Phylogenetic reconstruction

Maximum likelihood (ML) phylogenetic analyses were carried out for each single gene alignment using the “AUTO” parameter in RAxML v8.0.26 (Stamatakis, 2006) to establish the evolutionary model with the best fit. The general time reversible (GTR+G) was the preferred model for the four rRNA genes (18s, 28s, rrnS and rrnL), and MtZoa+G for all 13 protein coding genes. The concatenated datasets, divided into rRNA and protein gene partitions, each with its own separate gamma distribution were analyzed using RAxML. The topology with the highest likelihood score of 100 heuristic searches was chosen. Bootstrap values were calculated from 500 pseudo-replicates.
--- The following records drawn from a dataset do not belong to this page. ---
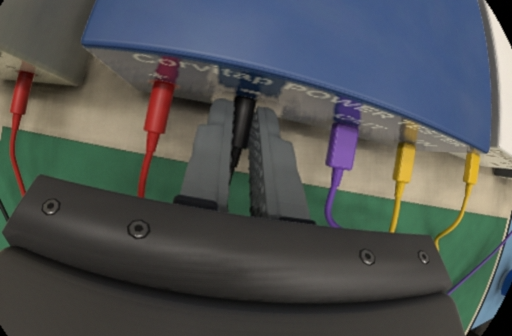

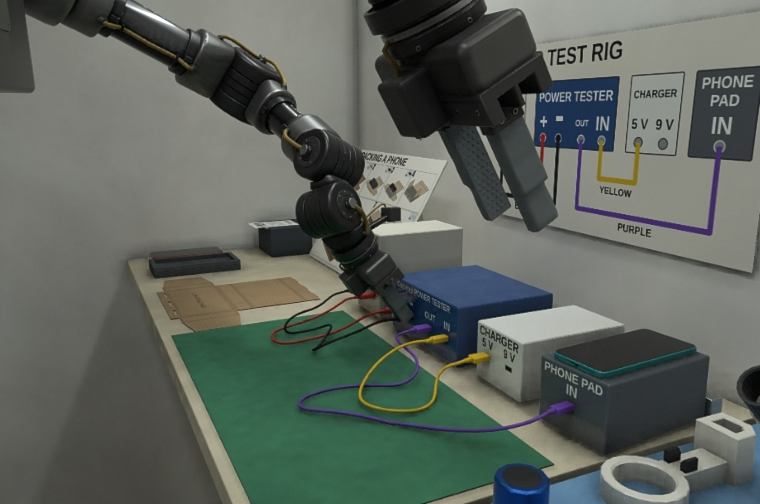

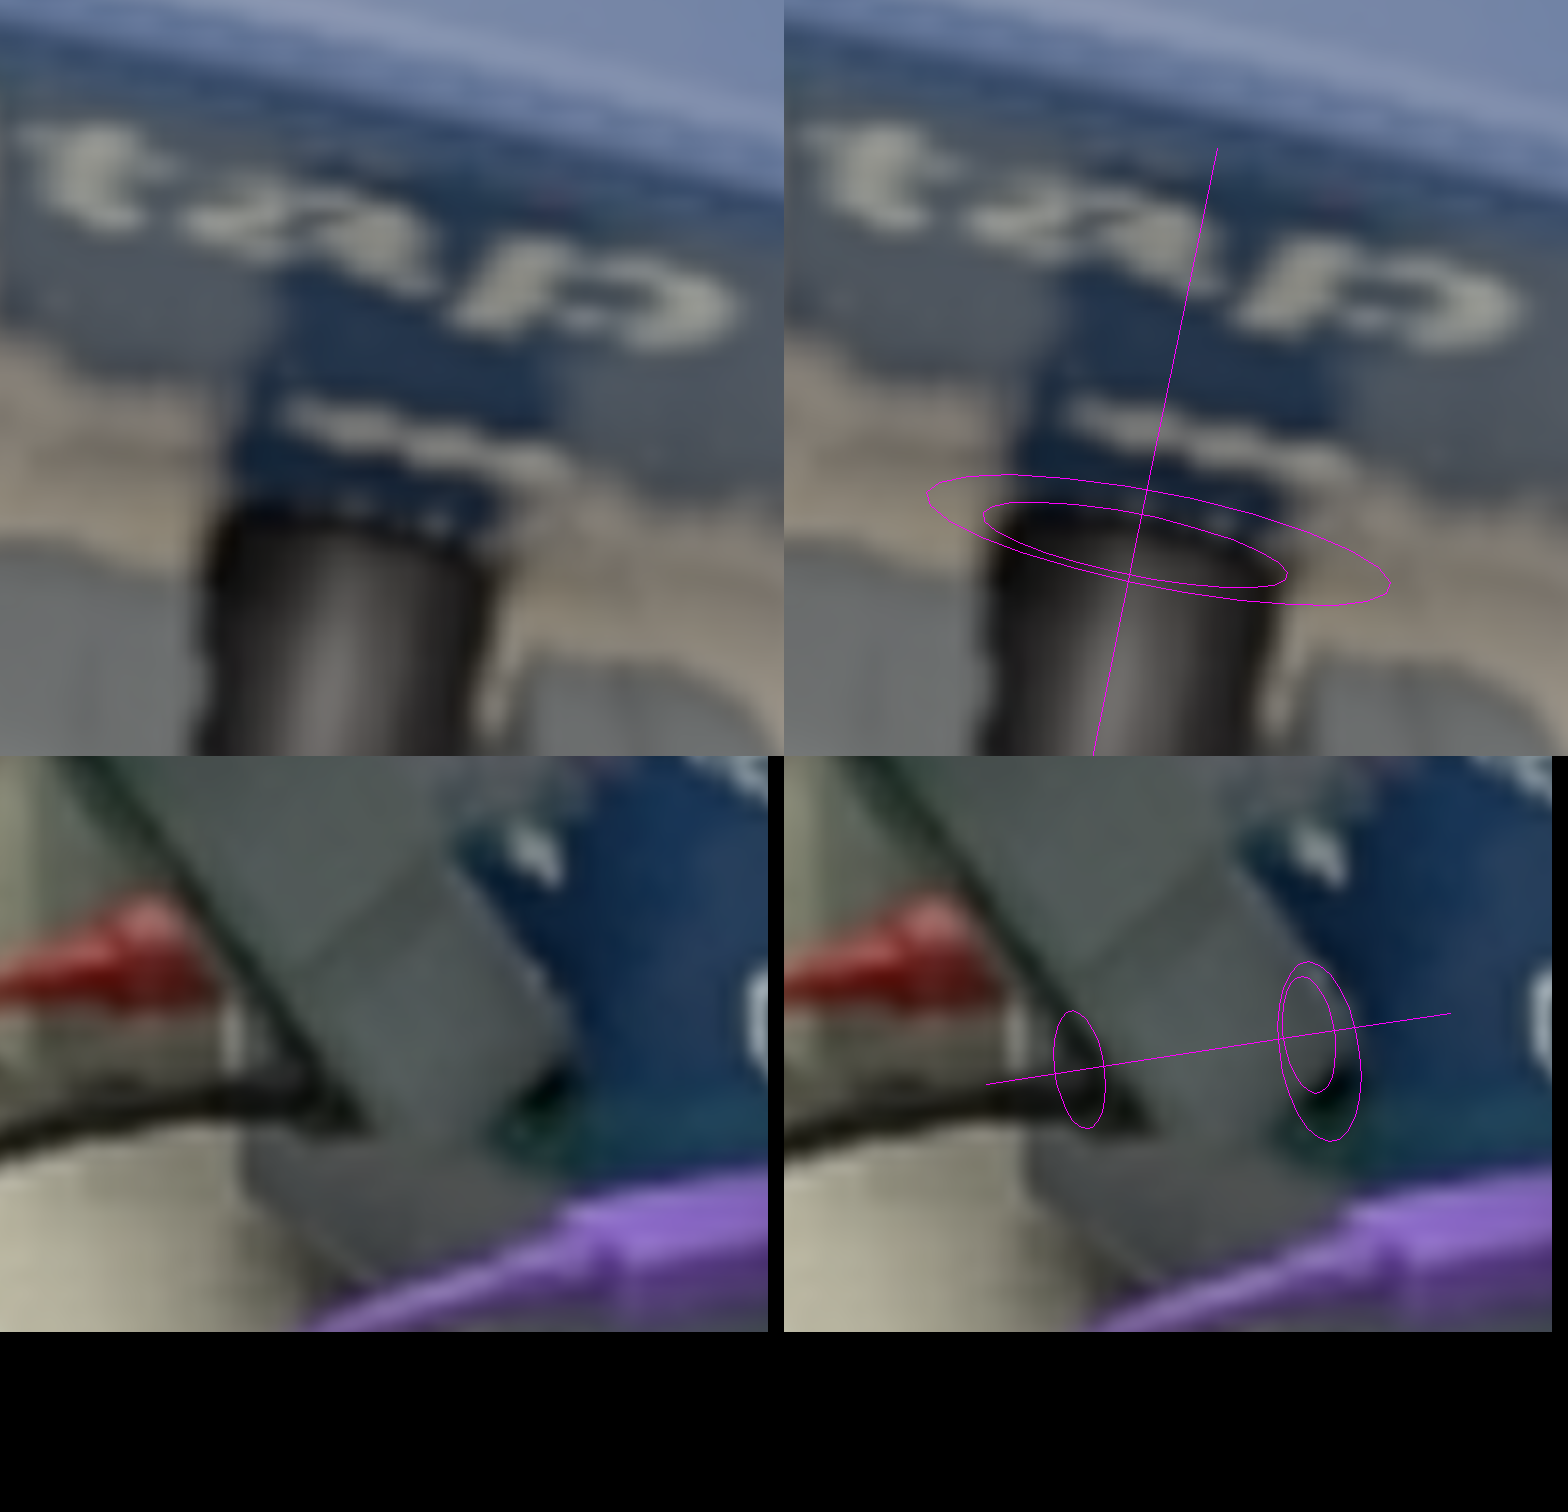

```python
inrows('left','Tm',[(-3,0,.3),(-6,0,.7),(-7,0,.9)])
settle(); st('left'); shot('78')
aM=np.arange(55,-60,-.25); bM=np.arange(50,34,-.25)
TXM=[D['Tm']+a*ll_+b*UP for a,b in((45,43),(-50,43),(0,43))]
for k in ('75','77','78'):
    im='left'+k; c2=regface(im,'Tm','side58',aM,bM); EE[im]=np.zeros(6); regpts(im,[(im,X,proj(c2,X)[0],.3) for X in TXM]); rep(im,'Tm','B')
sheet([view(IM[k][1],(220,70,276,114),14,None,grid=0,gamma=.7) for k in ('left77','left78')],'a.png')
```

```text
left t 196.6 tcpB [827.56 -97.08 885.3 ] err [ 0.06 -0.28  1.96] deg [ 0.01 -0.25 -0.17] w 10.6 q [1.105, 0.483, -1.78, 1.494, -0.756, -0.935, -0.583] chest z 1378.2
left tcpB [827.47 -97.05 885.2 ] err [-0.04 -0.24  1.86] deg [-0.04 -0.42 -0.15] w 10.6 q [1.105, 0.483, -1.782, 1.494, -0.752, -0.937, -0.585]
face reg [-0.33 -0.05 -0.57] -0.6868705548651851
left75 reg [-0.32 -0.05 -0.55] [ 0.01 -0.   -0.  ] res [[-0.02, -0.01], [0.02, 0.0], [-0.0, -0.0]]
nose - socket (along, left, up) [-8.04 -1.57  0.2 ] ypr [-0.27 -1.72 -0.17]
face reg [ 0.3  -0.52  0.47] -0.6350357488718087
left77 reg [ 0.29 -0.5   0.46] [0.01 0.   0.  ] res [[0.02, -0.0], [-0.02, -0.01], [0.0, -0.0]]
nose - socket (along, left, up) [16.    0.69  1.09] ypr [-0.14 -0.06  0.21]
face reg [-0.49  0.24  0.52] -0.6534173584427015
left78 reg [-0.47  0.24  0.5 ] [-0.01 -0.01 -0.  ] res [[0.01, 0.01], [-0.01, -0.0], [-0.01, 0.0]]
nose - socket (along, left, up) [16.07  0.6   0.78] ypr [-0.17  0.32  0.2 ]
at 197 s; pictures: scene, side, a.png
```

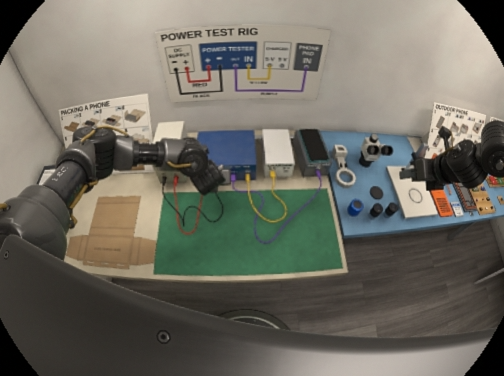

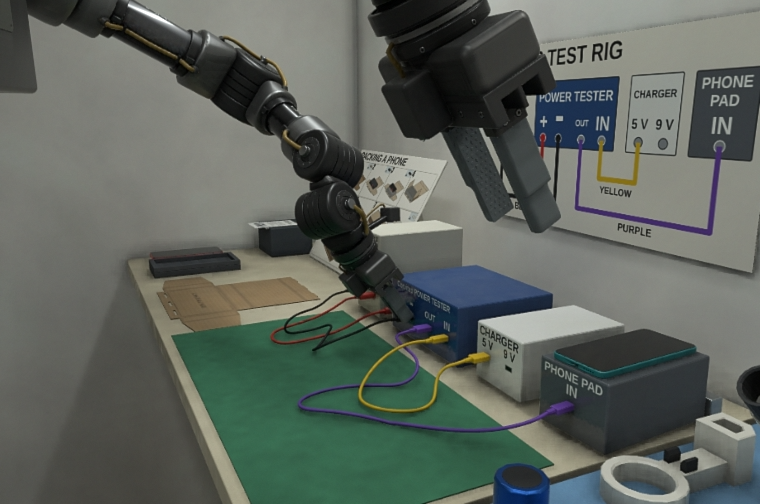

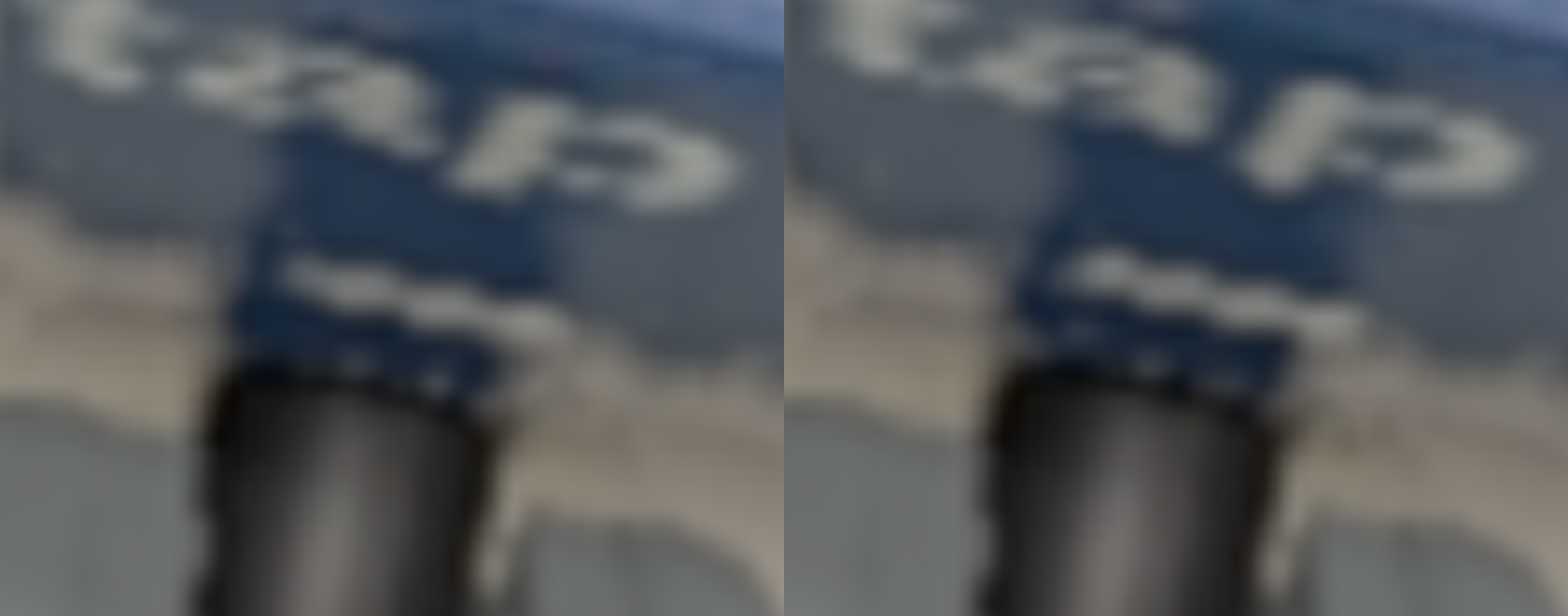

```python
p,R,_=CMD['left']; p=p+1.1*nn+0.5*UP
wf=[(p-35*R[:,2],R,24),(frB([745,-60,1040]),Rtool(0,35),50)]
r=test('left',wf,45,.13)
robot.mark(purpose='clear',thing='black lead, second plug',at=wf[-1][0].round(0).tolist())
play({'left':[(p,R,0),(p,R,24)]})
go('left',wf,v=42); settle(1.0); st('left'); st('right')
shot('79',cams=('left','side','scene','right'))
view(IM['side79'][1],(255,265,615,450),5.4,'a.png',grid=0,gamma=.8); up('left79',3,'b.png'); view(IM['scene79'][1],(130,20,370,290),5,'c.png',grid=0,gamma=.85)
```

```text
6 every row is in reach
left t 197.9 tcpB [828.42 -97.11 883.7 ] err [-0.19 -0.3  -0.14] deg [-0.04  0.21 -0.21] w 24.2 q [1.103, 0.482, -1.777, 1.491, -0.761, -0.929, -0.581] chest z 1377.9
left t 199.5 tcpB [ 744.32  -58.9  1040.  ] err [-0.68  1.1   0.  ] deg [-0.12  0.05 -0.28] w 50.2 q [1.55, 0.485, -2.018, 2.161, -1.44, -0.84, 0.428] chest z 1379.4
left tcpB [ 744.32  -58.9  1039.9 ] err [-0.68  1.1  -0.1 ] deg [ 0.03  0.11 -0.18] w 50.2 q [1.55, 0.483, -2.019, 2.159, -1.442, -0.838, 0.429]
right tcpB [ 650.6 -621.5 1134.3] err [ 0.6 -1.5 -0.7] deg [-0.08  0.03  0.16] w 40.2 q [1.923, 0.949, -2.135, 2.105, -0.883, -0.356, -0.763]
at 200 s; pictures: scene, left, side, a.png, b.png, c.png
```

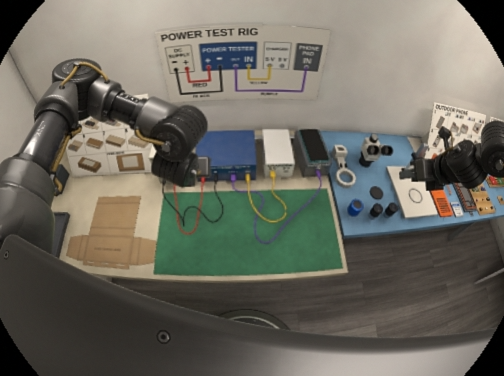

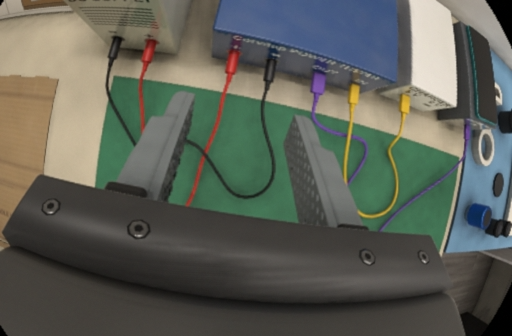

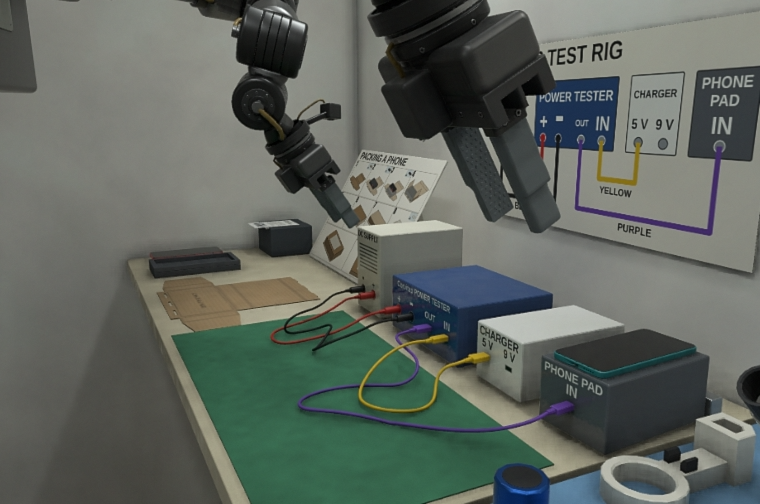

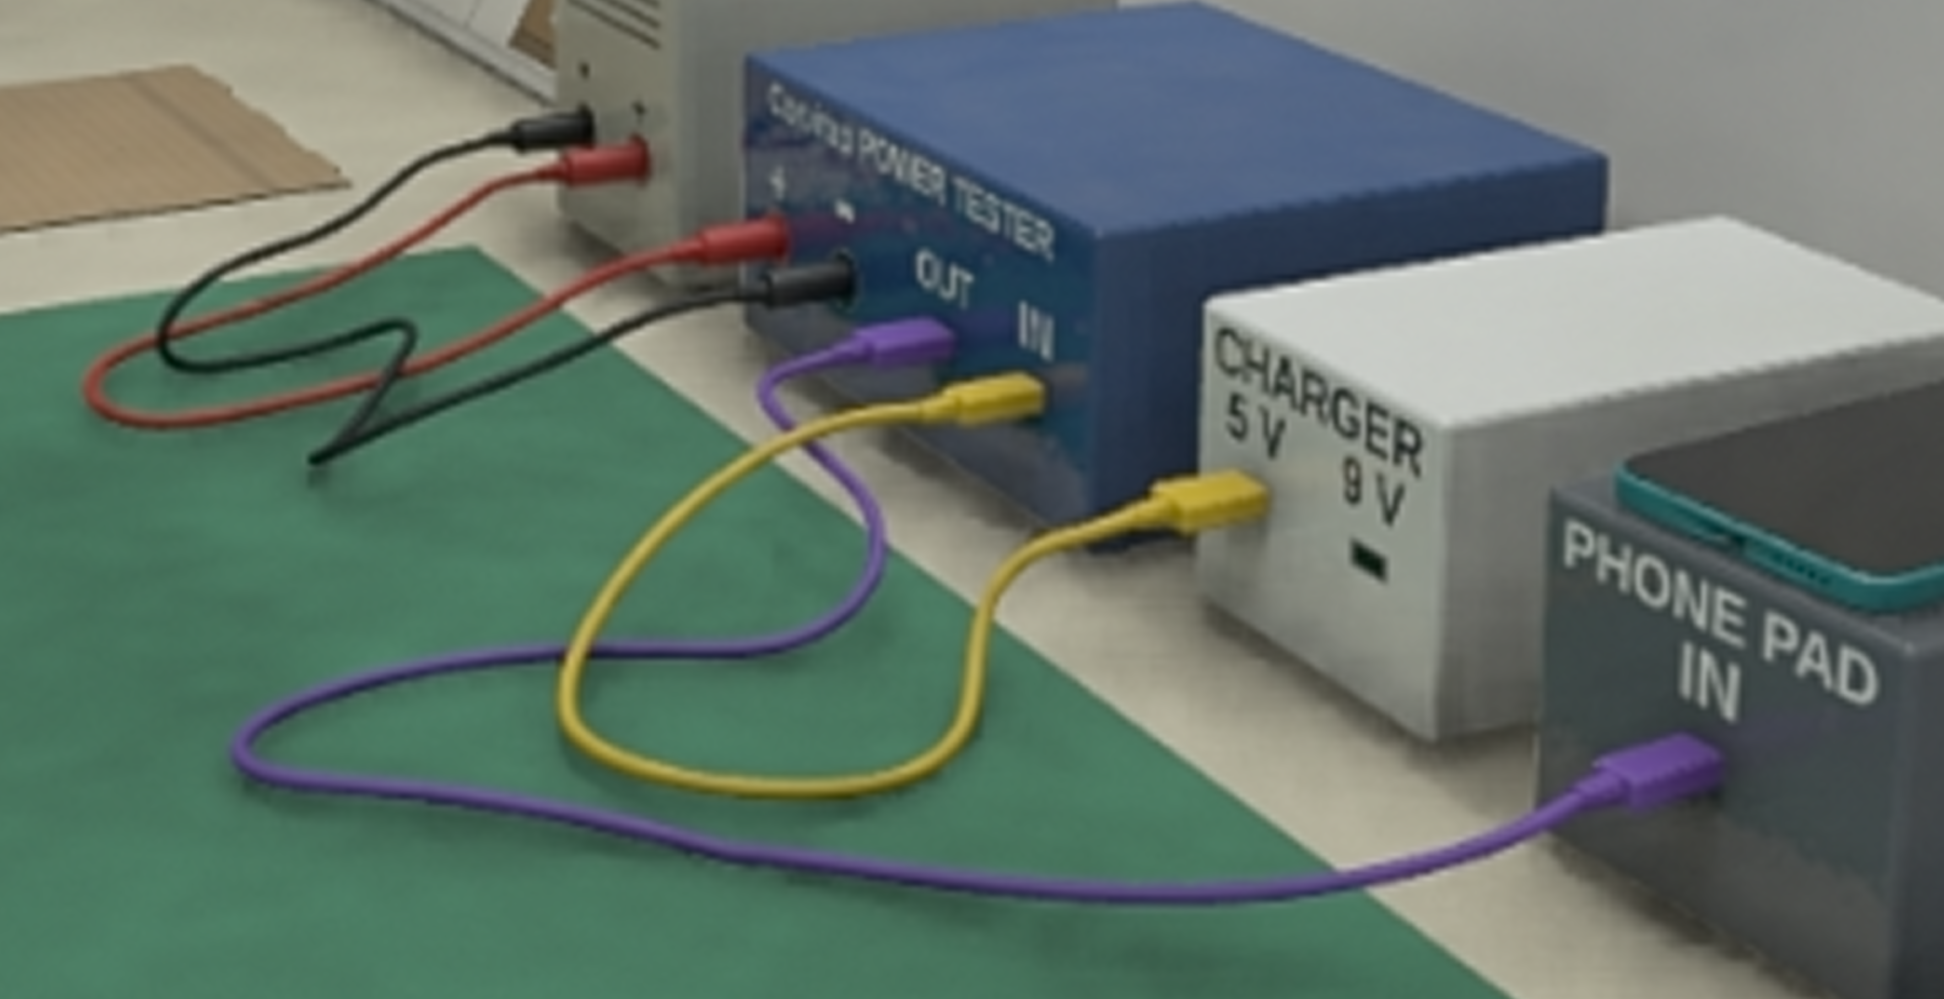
Bayesian inference (BI) was performed using a modified version of MrBayes incorporating the MtZoa evolutionary model (Huelsenbeck & Ronquist, 2001; Tanabe, 2016) for the samples represented in the final supermatrix (Fig .1). The dataset was executed, as before, with rRNA and protein gene partitions under their separate gamma distributions. Two independent runs, each with three heated and one cold Markov Chain Monte Carlo (MCMC) chain, were initiated from a random starting tree. The MCMC chains were run for 20,000,000 generations with trees sampled every 1,000^th generation. The posterior probabilities and mean marginal likelihood values of the trees were calculated after the burnin phase. The average standard deviation of split frequencies between the two runs was <0.01, indicating convergence of the MCMC chains.